June 01, 2011

Jane Eyre

Jayne Eyre
Charlotte Bronte

Jane's parents died when she was a baby, leaving her in the care of an aunt who believes her little more than a burden and sends her off to a distant school. At eighteen, comfortable with who she is but discontent where she is, Jane becomes the governess to the ward of a gentleman named Mr. Rochester. As fate would have it,  she is to find her first true happiness in his love until a dreadful secret is revealed and changes their lives.

Okay, to be fair and honest, I went into this book dubiously. A lot of the people I know who like this book also really seem to enjoy Jane Austen. I don't know if you remember or know of my thoughts on Austen, but they're not all that positive. In fact, I rather dislike her writing. No--that's not fair. Her writing is fine. The style is inoffensive if obnoxious. Her characters, however, in the two books I have read are about as shallow as a damp napkin, though, and that was offensive.

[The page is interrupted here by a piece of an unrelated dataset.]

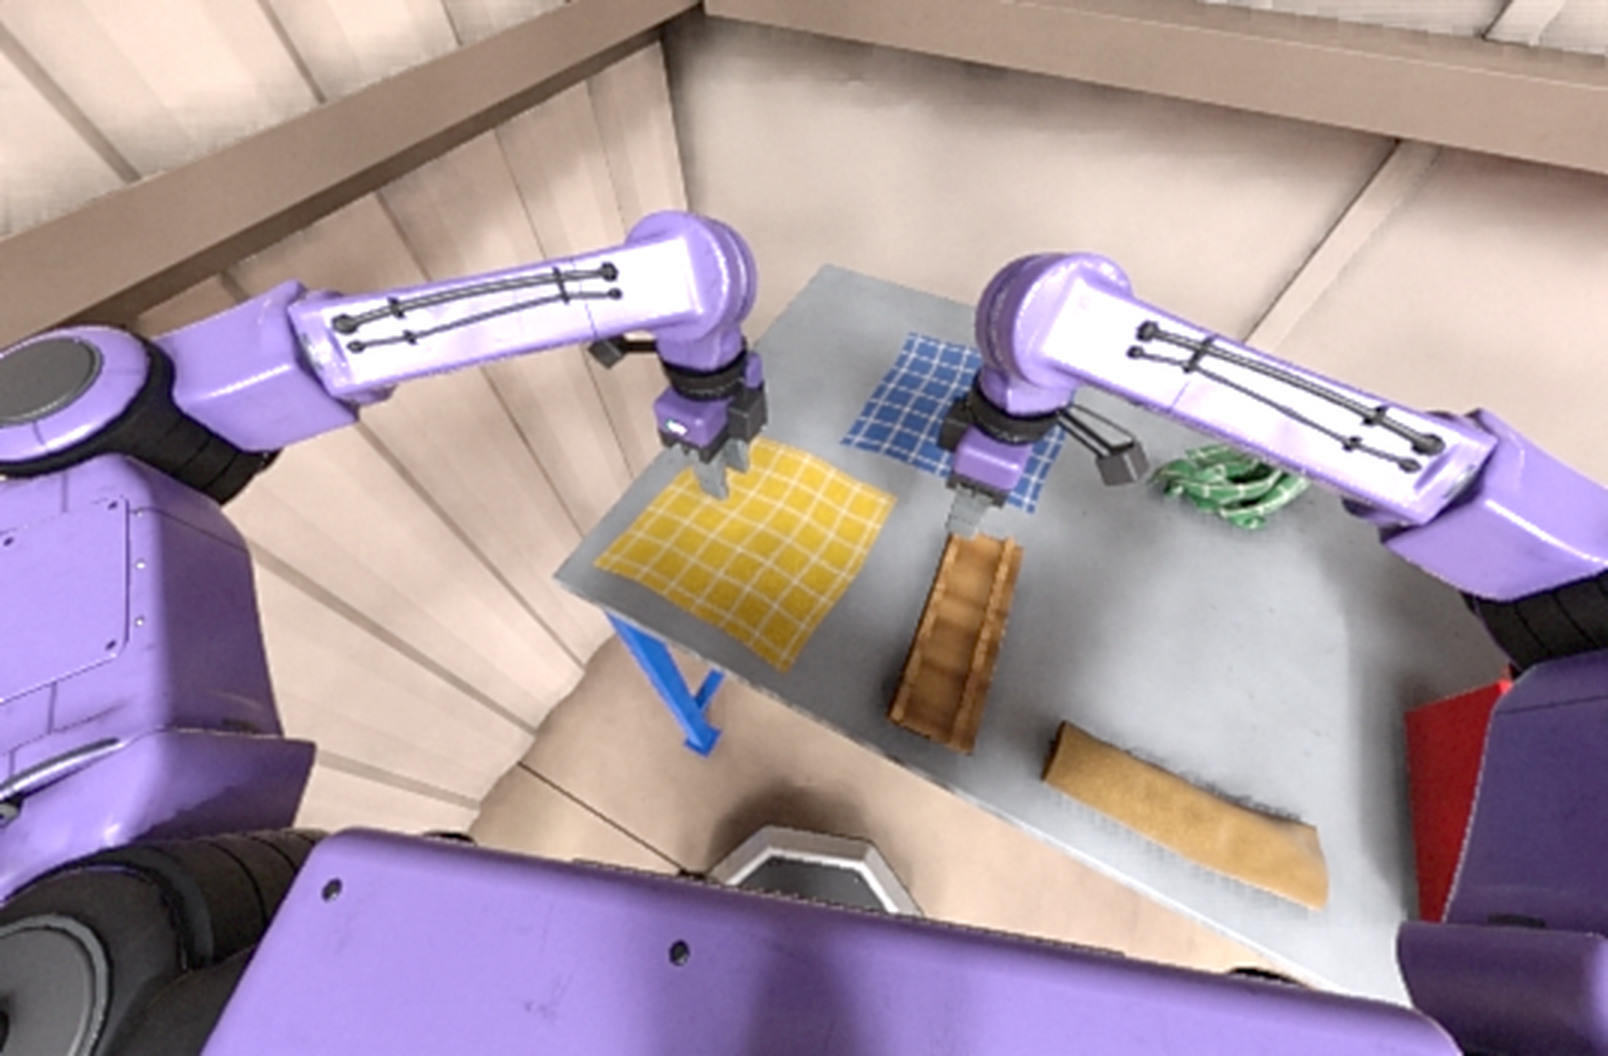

I'm a bad English Major. Sorry, teachers.

But at least I enjoyed a classic, right?

Yes. I thoroughly enjoyed Jane Eyre. Thoroughly. [Does that help my case?]

Since I am so far out of Lit Crit, I'm stuck rampantly ROCing my case in support for this novel. Despite it being a narrative essentially about a teenager, a single female finding her way in this life and working through her first love, it is not horribly childish as I would fully anticipate a modern novel matching those criteria. To make it worse for my particular peculiarities, Jane is narrating the story herself from the future--that is to say, this is a first person narration. She is recounting it personably, as though over dinner or in a letter and lingers in the surroundings, in descriptions and actions that keeps the reader from hearing "I" about seventeen thousand times a page. A fair few of her internal monologues are not delivered as such, either. She she's talking to herself, she's talking to herself, as though holding a [largely] one-sided conversation.

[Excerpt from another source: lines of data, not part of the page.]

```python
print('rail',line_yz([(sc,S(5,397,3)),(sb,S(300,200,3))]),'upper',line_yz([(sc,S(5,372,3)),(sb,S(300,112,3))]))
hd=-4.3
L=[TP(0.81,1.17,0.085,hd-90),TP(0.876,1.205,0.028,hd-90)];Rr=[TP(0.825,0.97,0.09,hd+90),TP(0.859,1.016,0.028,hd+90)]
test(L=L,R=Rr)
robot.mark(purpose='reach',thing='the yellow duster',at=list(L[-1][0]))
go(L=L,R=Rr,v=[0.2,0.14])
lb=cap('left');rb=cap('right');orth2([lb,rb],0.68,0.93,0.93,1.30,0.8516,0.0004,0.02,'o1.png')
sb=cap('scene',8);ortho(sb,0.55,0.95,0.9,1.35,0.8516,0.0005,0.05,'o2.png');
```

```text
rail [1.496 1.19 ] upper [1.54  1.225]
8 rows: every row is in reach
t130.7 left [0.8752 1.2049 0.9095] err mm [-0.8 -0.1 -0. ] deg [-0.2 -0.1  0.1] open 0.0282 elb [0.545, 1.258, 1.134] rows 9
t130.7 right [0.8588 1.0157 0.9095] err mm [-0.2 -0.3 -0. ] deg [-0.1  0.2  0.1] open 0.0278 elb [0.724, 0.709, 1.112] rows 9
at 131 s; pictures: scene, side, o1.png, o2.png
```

As a character, I found Jane immensely interesting. She's emotional but controlled [I suppose it's a British thing--that doesn't seem remarkably common this side of the pond], passionate but deliberate. She is polite, but unafraid to speak her mind when the need arises. And yet, despite her willingness to speak up, she does very little outside the realm of her desired appearance. The depth of her character seems realistic, most of the time, and her interactions with peers and those outside her class are respectful and speak well of her attitudes.

[Sadly, to be honest, this has been languishing in the draft stage long enough, so we're just going to go ahead and throw this up.]